Pagtakhan has ambitious plans for expanding LoveYourself. Having struck a partnership with the government and WHO, the organization is now offering free Truvada to 250 clients over the next three years, as part of demonstration research on PrEP treatment in the Philippines. LoveYourself will use this time lobbying the government for the rigid PhilHealth plan to subsidize PrEP as part of the national healthcare package.

LoveYourself also plans to expand with the country's first ever transgender focus center, Victoria Health and Wellness Center. While it has already opened, the center now only offers HIV testing—by next year, LoveYourself plans to scale it up to include STI testing, hormone replacement therapy, and transitioning assistance.

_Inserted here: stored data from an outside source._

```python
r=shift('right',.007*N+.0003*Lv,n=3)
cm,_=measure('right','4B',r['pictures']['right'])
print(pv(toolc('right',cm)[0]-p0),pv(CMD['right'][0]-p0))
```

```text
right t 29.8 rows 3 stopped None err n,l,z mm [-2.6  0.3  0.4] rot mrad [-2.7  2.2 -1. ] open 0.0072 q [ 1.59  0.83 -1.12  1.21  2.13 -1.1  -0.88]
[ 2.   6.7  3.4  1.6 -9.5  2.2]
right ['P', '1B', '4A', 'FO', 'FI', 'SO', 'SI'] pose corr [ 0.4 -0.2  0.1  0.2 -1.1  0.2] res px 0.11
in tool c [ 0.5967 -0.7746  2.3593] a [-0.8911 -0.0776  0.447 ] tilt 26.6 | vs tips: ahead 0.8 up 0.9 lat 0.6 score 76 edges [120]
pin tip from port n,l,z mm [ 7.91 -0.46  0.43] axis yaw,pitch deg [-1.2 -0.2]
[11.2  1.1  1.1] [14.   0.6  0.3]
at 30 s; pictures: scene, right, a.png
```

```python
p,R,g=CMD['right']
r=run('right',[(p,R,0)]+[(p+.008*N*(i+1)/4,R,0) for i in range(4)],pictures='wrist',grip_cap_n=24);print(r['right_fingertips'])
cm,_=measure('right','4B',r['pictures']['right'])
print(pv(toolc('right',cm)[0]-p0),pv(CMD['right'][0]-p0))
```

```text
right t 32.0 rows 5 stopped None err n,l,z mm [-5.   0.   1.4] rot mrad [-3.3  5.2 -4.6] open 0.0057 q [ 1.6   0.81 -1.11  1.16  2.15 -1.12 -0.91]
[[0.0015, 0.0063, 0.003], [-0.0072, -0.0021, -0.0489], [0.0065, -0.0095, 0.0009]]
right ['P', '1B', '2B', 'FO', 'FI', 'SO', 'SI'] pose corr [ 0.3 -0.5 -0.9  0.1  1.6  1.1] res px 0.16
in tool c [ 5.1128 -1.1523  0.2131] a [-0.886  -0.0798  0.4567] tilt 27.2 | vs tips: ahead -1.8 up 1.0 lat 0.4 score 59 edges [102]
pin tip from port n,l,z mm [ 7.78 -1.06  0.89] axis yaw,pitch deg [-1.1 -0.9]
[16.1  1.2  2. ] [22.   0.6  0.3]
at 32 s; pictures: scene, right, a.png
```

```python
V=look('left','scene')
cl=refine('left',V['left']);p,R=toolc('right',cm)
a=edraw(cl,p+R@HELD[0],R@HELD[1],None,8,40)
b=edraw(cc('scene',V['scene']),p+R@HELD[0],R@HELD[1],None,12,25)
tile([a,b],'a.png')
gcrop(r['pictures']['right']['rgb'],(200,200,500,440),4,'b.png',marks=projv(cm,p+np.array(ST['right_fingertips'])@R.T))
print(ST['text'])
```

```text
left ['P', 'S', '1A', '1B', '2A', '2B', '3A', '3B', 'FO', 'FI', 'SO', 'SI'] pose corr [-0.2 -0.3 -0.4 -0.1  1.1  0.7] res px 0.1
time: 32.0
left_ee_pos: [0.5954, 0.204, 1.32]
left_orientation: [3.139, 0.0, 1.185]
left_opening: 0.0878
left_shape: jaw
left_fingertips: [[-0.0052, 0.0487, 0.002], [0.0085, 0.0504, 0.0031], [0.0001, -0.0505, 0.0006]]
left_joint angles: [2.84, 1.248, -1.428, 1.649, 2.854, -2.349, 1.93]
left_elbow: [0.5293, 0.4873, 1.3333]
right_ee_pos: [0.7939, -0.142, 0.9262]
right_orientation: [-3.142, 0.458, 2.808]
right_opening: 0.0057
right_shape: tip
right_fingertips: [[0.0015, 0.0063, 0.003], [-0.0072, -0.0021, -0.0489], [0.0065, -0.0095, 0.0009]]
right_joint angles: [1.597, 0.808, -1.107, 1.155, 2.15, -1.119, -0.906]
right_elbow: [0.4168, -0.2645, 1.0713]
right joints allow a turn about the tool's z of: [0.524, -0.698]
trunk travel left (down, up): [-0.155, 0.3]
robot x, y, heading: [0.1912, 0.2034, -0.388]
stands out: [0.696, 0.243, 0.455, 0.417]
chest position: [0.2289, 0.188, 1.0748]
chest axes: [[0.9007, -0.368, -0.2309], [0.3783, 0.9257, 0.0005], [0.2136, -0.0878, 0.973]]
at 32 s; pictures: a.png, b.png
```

Back at the center in Mandaluyong City, Angelo*, a young working professional, waits on results from his HIV test. When he cheated on his wife for the first time, he didn't use a condom: "She wasn't the type of girl I thought she was," he tells me. He's felt sick for about two months and he knows something isn't quite right.

Angelo is quick to admit that he wouldn't have known about LoveYourself if his social group of other young professionals hadn't told him about it. Among Metro Manila's urban poor, far flung from social media campaigns and university campuses, the government is yet to scratch the surface of HIV awareness.

"I hear a lot of news about HIV, especially here in Metro Manila… but the poor community isn't very aware of it," Angelo tells me. "They don't have much information about testing centers."